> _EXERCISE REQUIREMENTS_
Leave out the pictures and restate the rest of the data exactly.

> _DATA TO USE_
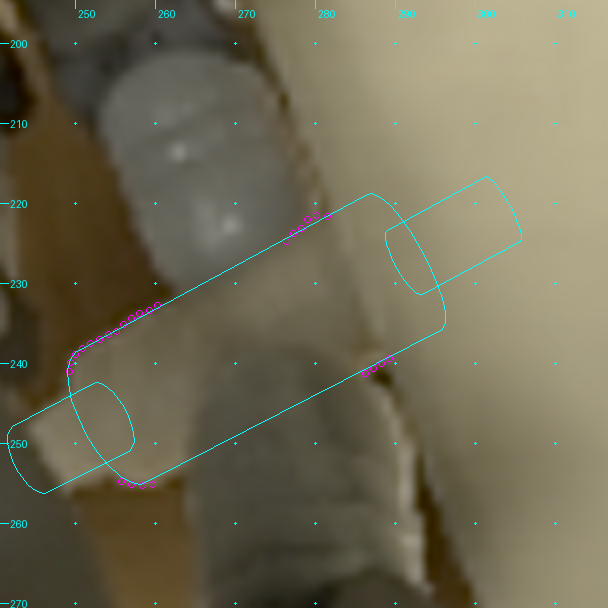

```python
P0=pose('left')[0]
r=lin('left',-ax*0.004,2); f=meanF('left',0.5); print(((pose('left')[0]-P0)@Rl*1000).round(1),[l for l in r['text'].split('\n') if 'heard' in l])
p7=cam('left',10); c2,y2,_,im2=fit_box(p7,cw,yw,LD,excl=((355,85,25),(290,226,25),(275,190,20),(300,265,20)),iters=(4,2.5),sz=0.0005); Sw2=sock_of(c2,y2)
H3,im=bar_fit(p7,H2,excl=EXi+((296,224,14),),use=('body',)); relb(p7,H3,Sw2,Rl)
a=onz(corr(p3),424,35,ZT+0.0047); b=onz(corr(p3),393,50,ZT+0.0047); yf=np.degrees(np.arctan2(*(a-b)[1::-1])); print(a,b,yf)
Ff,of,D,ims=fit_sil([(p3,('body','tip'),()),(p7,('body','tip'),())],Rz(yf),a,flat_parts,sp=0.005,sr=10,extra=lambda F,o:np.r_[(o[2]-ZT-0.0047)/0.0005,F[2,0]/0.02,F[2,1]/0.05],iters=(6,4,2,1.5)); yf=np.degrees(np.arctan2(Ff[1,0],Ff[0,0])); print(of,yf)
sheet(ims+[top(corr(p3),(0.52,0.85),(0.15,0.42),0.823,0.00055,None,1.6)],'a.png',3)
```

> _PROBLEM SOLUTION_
```python
P0=pose('left')[0]
r=lin('left',-ax*0.004,2); f=meanF('left',0.5); print(((pose('left')[0]-P0)@Rl*1000).round(1),[l for l in r['text'].split('\n') if 'heard' in l])
p7=cam('left',10); c2,y2,_,im2=fit_box(p7,cw,yw,LD,excl=((355,85,25),(290,226,25),(275,190,20),(300,265,20)),iters=(4,2.5),sz=0.0005); Sw2=sock_of(c2,y2)
H3,im=bar_fit(p7,H2,excl=EXi+((296,224,14),),use=('body',)); relb(p7,H3,Sw2,Rl)
a=onz(corr(p3),424,35,ZT+0.0047); b=onz(corr(p3),393,50,ZT+0.0047); yf=np.degrees(np.arctan2(*(a-b)[1::-1])); print(a,b,yf)
Ff,of,D,ims=fit_sil([(p3,('body','tip'),()),(p7,('body','tip'),())],Rz(yf),a,flat_parts,sp=0.005,sr=10,extra=lambda F,o:np.r_[(o[2]-ZT-0.0047)/0.0005,F[2,0]/0.02,F[2,1]/0.05],iters=(6,4,2,1.5)); yf=np.degrees(np.arctan2(Ff[1,0],Ff[0,0])); print(of,yf)
sheet(ims+[top(corr(p3),(0.52,0.85),(0.15,0.42),0.823,0.00055,None,1.6)],'a.png',3)
```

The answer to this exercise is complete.